I WILL NOT BE LIKE Squidward Tentacles

When I finally managed to officially enter adulthood, and I’m not talking about the day I turned 30 but rather the day in which thanks to a permanent job (albeit as a fake freelancer) I was able to afford to move into an apartment with my cat Sancho, I had my first panic attack. I thought I was about to die.

Welcome back to me screaming:
AAAAAAH AAAH AAAAAAAAAAAAAAAAAAAAHHHHHHHHHHH!!!
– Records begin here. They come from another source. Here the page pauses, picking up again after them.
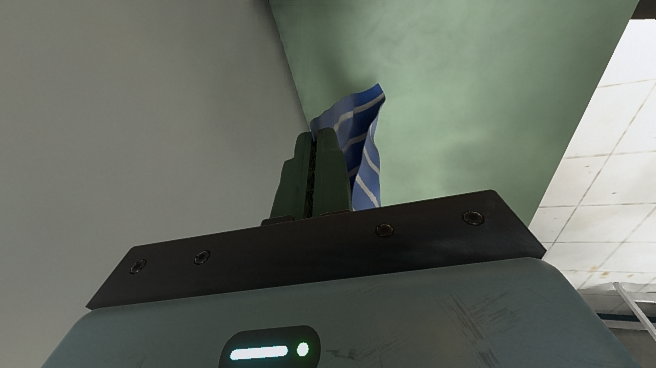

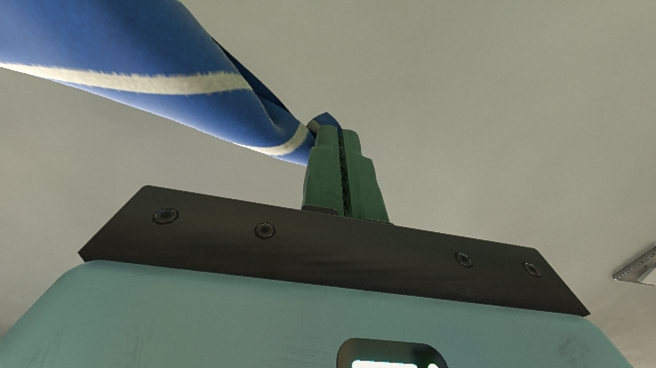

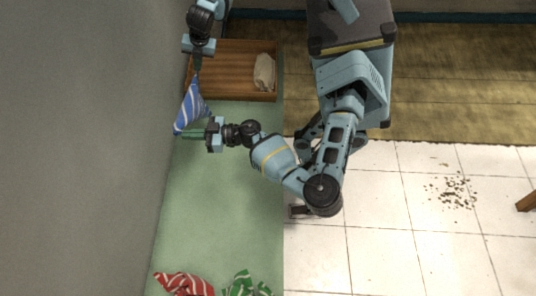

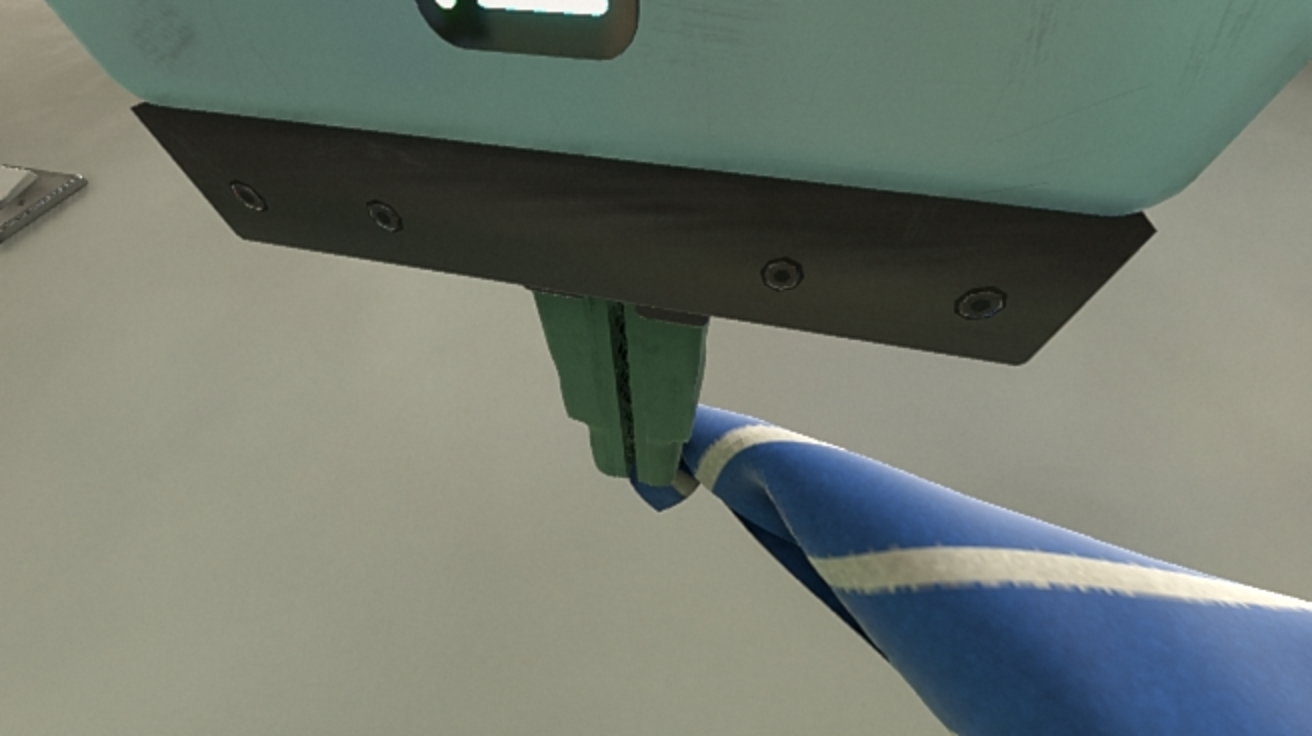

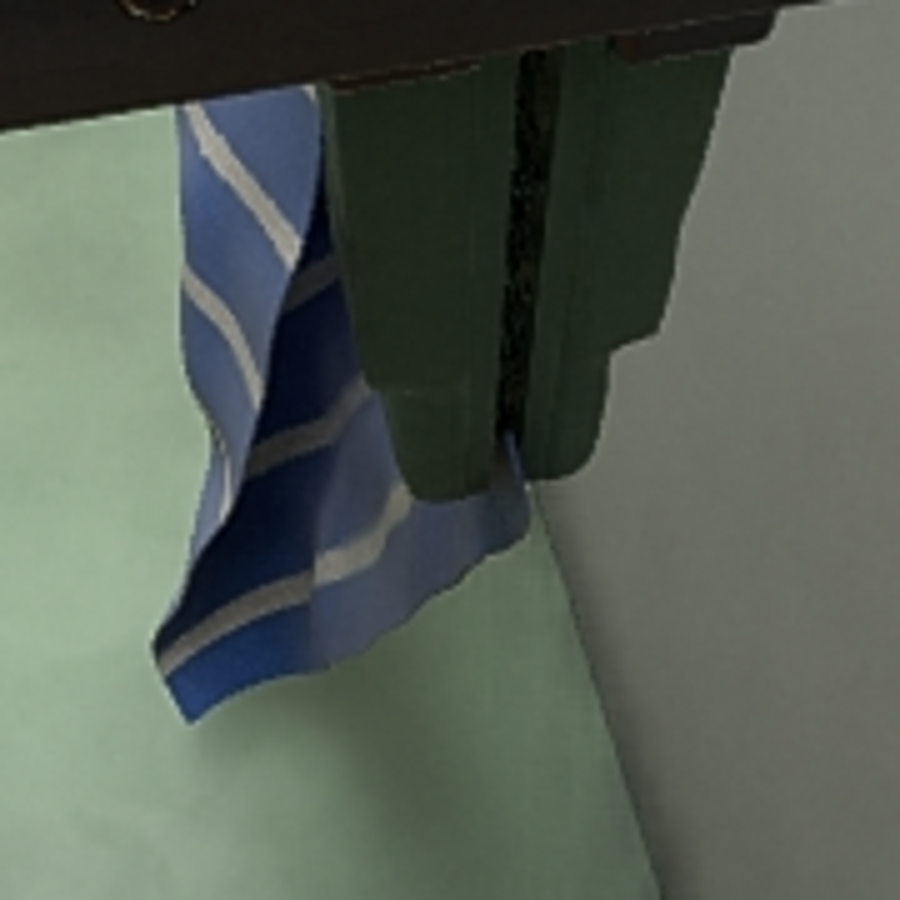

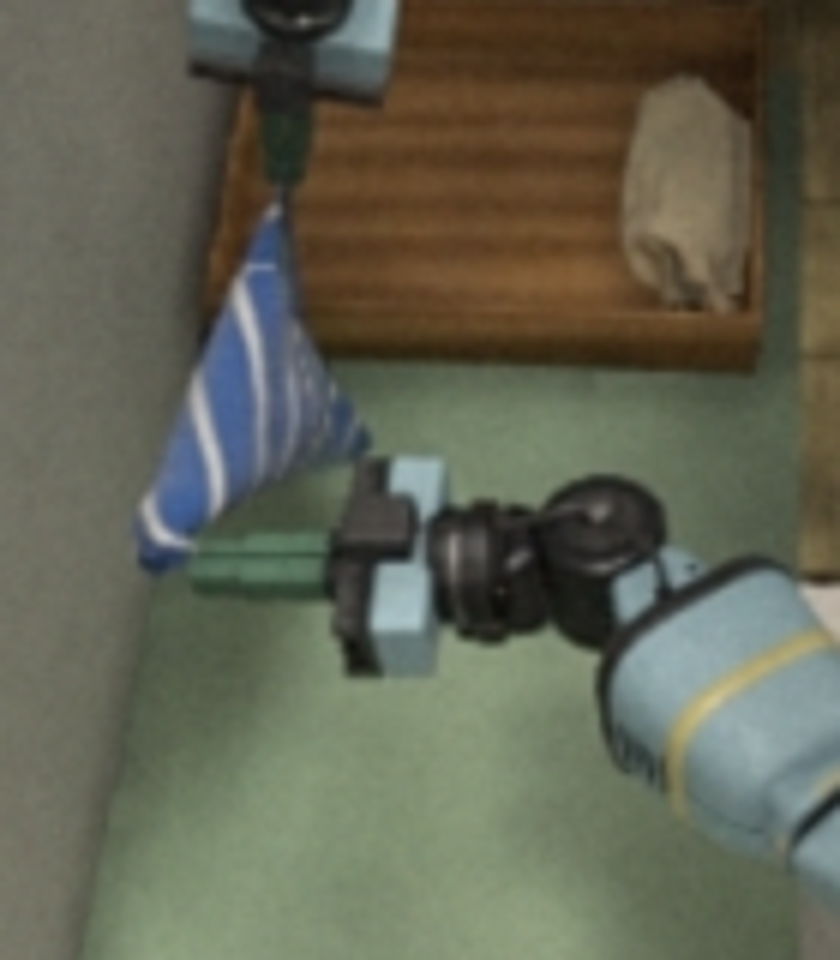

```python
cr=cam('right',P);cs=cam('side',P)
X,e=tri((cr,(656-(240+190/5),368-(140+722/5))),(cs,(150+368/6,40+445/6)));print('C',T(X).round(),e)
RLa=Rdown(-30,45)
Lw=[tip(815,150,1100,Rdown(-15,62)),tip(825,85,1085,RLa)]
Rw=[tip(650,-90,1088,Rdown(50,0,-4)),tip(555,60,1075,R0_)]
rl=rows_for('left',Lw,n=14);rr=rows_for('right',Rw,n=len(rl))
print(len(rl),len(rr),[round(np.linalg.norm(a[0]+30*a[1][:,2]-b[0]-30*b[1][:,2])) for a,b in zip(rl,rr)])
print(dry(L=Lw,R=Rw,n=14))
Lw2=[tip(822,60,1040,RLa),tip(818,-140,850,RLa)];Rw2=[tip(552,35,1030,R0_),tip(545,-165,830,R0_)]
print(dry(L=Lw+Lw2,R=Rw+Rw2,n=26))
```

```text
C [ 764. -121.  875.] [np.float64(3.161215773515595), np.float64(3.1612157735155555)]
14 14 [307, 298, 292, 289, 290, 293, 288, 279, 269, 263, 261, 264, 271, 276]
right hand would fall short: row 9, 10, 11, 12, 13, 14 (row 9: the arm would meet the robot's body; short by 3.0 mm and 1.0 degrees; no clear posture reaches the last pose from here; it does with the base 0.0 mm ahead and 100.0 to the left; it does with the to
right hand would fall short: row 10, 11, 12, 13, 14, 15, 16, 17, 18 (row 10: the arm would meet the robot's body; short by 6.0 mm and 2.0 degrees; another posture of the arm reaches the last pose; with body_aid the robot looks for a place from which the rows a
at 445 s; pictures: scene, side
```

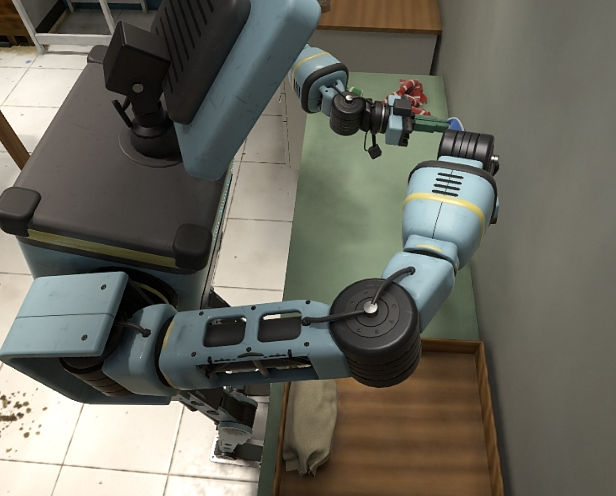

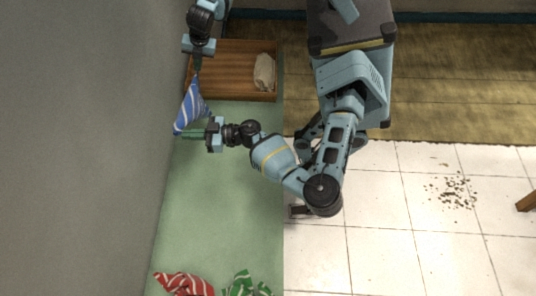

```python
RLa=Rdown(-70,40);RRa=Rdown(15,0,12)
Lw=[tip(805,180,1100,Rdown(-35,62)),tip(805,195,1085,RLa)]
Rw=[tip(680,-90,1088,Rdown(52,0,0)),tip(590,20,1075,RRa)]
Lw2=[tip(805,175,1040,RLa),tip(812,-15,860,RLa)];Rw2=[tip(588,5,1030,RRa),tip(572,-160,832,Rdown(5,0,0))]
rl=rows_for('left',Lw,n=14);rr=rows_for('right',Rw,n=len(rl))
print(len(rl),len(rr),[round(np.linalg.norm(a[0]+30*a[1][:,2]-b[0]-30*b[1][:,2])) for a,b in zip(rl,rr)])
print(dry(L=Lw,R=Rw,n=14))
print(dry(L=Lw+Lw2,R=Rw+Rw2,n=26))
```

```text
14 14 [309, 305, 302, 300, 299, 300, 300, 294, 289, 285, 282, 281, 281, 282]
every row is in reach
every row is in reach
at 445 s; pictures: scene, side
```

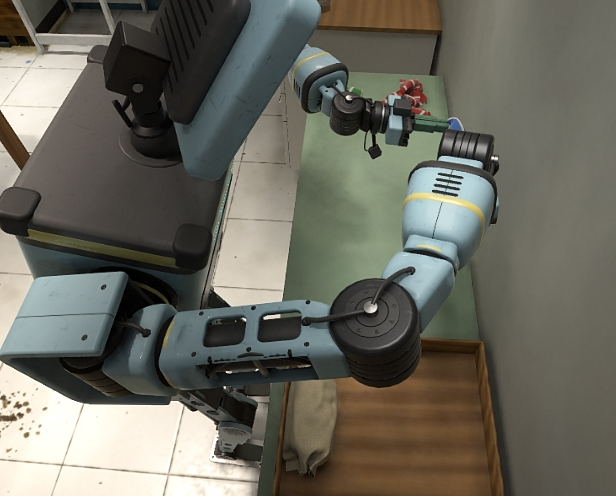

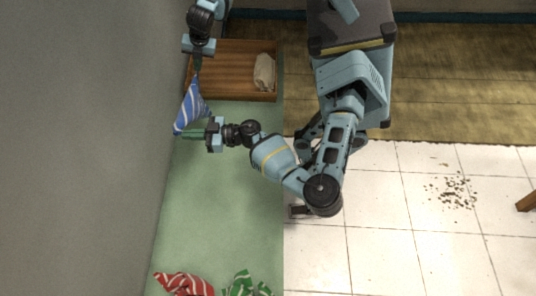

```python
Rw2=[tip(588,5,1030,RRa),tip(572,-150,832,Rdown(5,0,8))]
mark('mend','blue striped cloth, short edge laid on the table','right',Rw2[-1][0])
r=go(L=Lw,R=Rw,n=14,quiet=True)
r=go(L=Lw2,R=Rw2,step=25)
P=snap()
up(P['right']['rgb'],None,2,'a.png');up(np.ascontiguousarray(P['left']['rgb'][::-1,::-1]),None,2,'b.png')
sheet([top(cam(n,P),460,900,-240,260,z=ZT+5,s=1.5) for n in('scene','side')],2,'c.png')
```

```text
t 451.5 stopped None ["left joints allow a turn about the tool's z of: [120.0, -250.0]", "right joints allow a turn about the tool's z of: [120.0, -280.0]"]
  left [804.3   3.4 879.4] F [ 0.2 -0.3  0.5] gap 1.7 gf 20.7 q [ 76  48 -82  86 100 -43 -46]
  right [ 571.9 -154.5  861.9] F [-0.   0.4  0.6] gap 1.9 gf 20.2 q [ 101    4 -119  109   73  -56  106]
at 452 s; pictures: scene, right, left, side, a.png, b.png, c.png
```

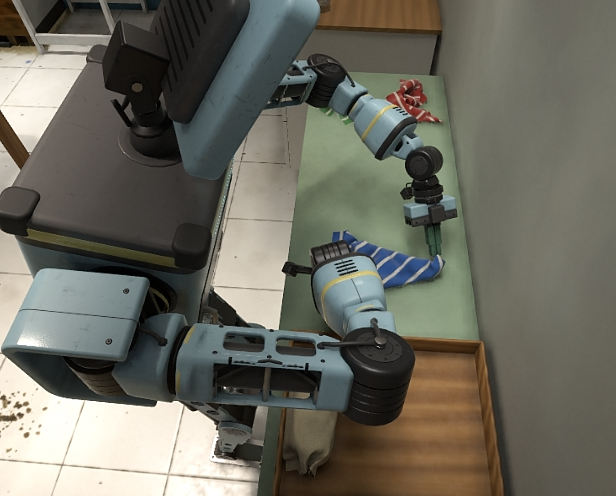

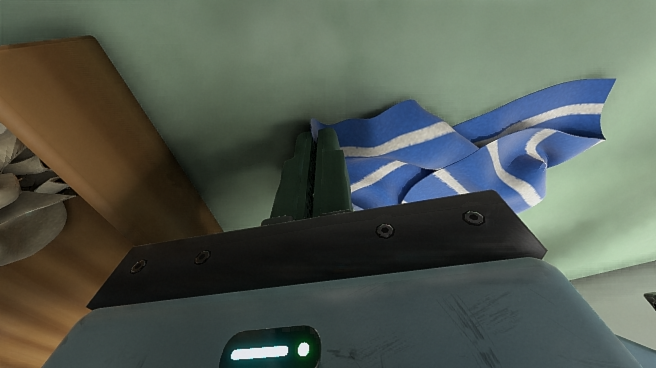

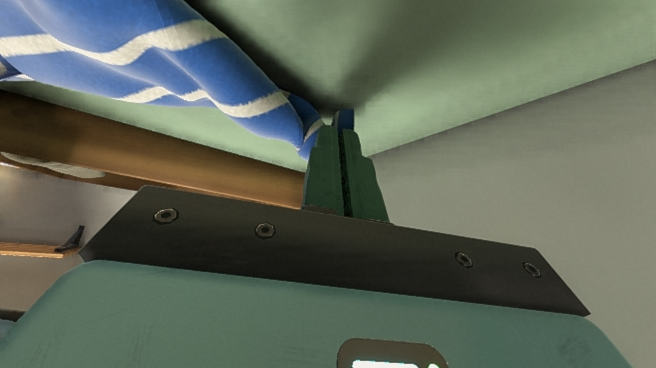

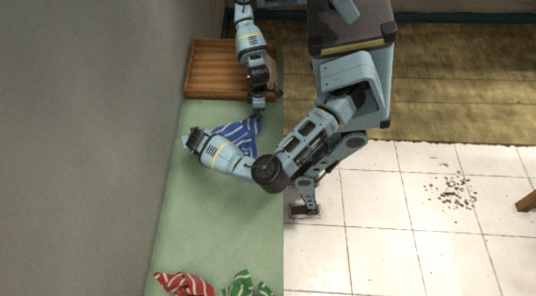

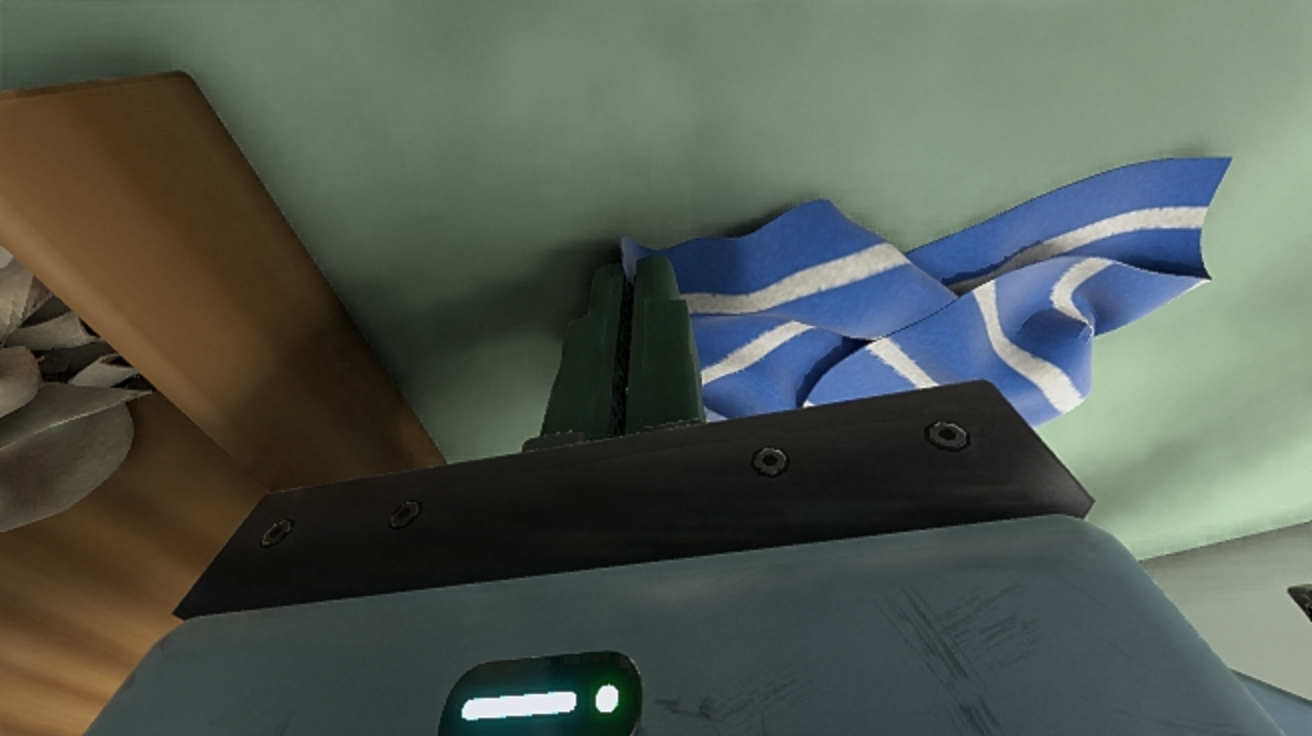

After talking about it with my psychologist and a psychiatrist, I realized that I am terrified of getting older, not the fear of physically aging or dying (which I also feel) but the fear of losing my ability to play. The idea of becoming Squidward terrifies me. A character who desperately wants to be an artist but does nothing but fail in his attempts because he doesn’t know how to play, Squidward doesn’t know how to let himself go, he only knows how to follow to the letter the instructions he reads in art manuals, and that makes him one unhappy, bitter and envious squid.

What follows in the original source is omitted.